Shaye de Paiva

Personal information
- Full name: Caroline Shaye Ann de Paiva
- Nationality: Canada
- Born: January 19, 2000 (age 26) Calgary, Alberta

Sport
- College team: Queens

Medal record
Women's rowing
Representing Canada
Pan American Games
| Gold medal – first place | 2023 Santiago | Eight |
| Bronze medal – third place | 2023 Santiago | Double sculls |
| Bronze medal – third place | 2023 Santiago | Quadruple sculls |

= Shaye de Paiva =

Canadian rower (born 2000)

Shaye de Paiva (born January 19, 2000) is a national team rower from Canada.
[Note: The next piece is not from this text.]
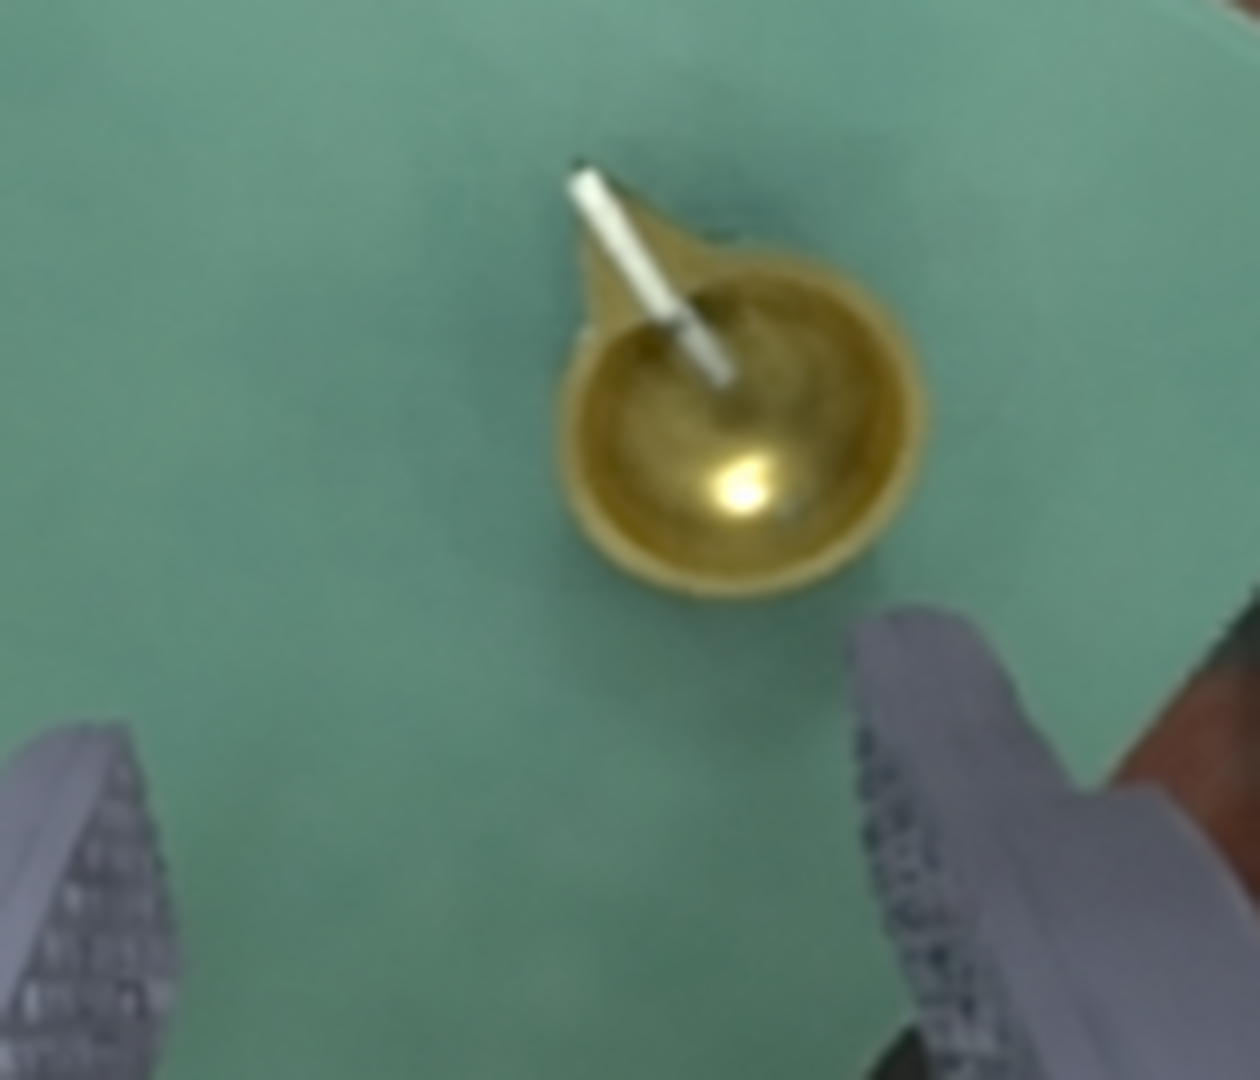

De Paiva was a Pan American Games champion when she won gold in the women's eight at the 2023 Pan Am Games in Santiago as well as two bronze in the double and quadruple sculls.

==International career==
Shaye de Paiva first represented Canada at the 2022 U23 World Rowing Championships in Varese, Italy, where she placed 7th in the U23 Women's Eight.

In February 2023, de Paiva was named to the Canadian Pan American Games Qualification Regatta team. She won a bronze medal in the Women's Double Sculls event, and placed 4th in the Women's Quadruple Sculls event, thereby qualifying the full quota of women's sculling spots for Canada at the Pan American Games (Rowing at the 2023 Pan American Games – Qualification).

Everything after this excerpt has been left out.